The Death of the Hare
I have pointed out the yelling pack,
The hare leap to the wood,
And when I pass a compliment
Rejoice as lover should
At the drooping of an eye,
At the mantling of the blood.
Then’ suddenly my heart is wrung
By her distracted air
And I remember wildness lost
And after, swept from there,
Am set down standing in the wood
At the death of the hare.

The Empty Cup
A crazy man that found a cup,
When all but dead of thirst,
Hardly dared to wet his mouth
Imagining, moon-accursed,
That another mouthful
And his beating heart would burst.
October last I found it too
But found it dry as bone,
And for that reason am I crazed
And my sleep is gone.

His Memories
We should be hidden from their eyes,
Being but holy shows
And bodies broken like a thorn
Whereon the bleak north blows,
To think of buried Hector
And that none living knows.
The women take so little stock
In what I do or say
They’d sooner leave their cosseting
To hear a jackass bray;
My arms are like the twisted thorn
And yet there beauty lay;
The first of all the tribe lay there
And did such pleasure take —
She who had brought great Hector down
And put all Troy to wreck —
That she cried into this ear,
‘Strike me if I shriek.’

The Friends of his Youth
Laughter not time destroyed my voice
And put that crack in it,
And when the moon’s pot-bellied
I get a laughing fit,
For that old Madge comes down the lane,
A stone upon her breast,
And a cloak wrapped about the stone,
And she can get no rest
With singing hush and hush-a-bye;
She that has been wild
And barren as a breaking wave
Thinks that the stone’s a child.
And Peter that had great affairs
And was a pushing man
Shrieks, ‘I am King of the Peacocks,’
And perches on a stone;
And then I laugh till tears run down
And the heart thumps at my side,
Remembering that her shriek was love
And that he shrieks from pride.

Summer and Spring
We sat under an old thorn-tree
And talked away the night,
Told all that had been said or done
Since first we saw the light,
And when we talked of growing up
Knew that we’d halved a soul
And fell the one in t’other’s arms
That we might make it whole;
Then peter had a murdering look,
For it seemed that he and she
Had spoken of their childish days
Under that very tree.
O what a bursting out there was,
And what a blossoming,
When we had all the summer-time
And she had all the spring!

The Secrets of the Old
I have old women’s sectets now
That had those of the young;
Madge tells me what I dared not think
When my blood was strong,
And what had drowned a lover once
Sounds like an old song.
Though Margery is stricken dumb
If thrown in Madge’s way,
We three make up a solitude;
For none alive to-day
Can know the stories that we know
Or say the things we say:
How such a man pleased women most
Of all that are gone,
How such a pair loved many years
And such a pair but one,
Stories of the bed of straw
Or the bed of down.

His Wildness
O bid me mount and sail up there
Amid the cloudy wrack,
For peg and Meg and Paris’ love
That had so straight a back,
Are gone away, and some that stay
Have changed their silk for sack.
Were I but there and none to hear
I’d have a peacock cry,
For that is natural to a man
That lives in memory,
Being all alone I’d nurse a stone
And sing it lullaby.

From ‘Oedipus at Colonus’
Endure what life God gives and ask no longer span;
Cease to remember the delights of youth, travel-wearied aged man;
Delight becomes death-longing if all longing else be vain.
Even from that delight memory treasures so,
Death, despair, division of families, all entanglements of mankind grow,
As that old wandering beggar and these God-hated children know.
In the long echoing street the laughing dancers throng,
The bride is catried to the bridegroom’s chamber
through torchlight and tumultuous song;
I celebrate the silent kiss that ends short life or long.
Never to have lived is best, ancient writers say;
Never to have drawn the breath of life, never to have
looked into the eye of day;
The second best’s a gay goodnight and quickly turn away.

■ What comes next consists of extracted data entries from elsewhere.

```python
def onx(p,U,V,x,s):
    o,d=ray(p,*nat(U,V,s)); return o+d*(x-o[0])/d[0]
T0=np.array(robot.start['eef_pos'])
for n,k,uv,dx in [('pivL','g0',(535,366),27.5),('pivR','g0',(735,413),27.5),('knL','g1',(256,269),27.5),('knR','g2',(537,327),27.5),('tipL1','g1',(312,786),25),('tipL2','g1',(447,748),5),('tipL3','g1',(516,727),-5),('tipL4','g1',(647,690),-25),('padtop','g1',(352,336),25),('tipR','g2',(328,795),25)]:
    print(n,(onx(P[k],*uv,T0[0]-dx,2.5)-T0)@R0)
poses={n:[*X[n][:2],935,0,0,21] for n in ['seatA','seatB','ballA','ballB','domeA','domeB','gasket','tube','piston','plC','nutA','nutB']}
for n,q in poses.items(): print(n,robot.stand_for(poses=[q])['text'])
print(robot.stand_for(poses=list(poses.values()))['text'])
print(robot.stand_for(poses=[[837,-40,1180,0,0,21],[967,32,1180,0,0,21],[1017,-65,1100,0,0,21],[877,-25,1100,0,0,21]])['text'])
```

25 years after that first meeting, Yeats would write:

I was twenty-three years old when the troubling of my life began. I had heard from time to time in letters from Miss O’Leary, John O’Leary’s old sister, of a beautiful girl who had left the society of the Viceregal Court for Dublin nationalism. In after years I persuaded myself that I felt premonnitory excitement at the first reading of her name. Presently she drove up to our house in Bedford Park … I had never thought to see in a living woman so great beauty. It belonged to famous pictures, to poetry, to some legendary past. A complexion like the blossom of apples, and yet face and body had the beauty of lineaments which Blake calls the highest beauty because it changes least from youth to age, and a stature so great that she seemed of a divine race. Her movements were worthy of her form, and I understood at last why the poet of antiquity, where we would but speak of face and form, sings, loving some lady, that she paces like a goddess.

Samuel Levenson writes:

In his recollections, Yeats thought that there was, even at their first meetings, something in Maud’s manner that was declamatory, “Latin in a bad sense,” and possibly unscrupulous. She seemed to desire power for its own sake, to win elections for the sake of winning. Her goals were unselfish, he recalled, but, unlike the Indian sage who said, “Only the means can justify the end,” Maud was ready to adopt any means that promised to be successful.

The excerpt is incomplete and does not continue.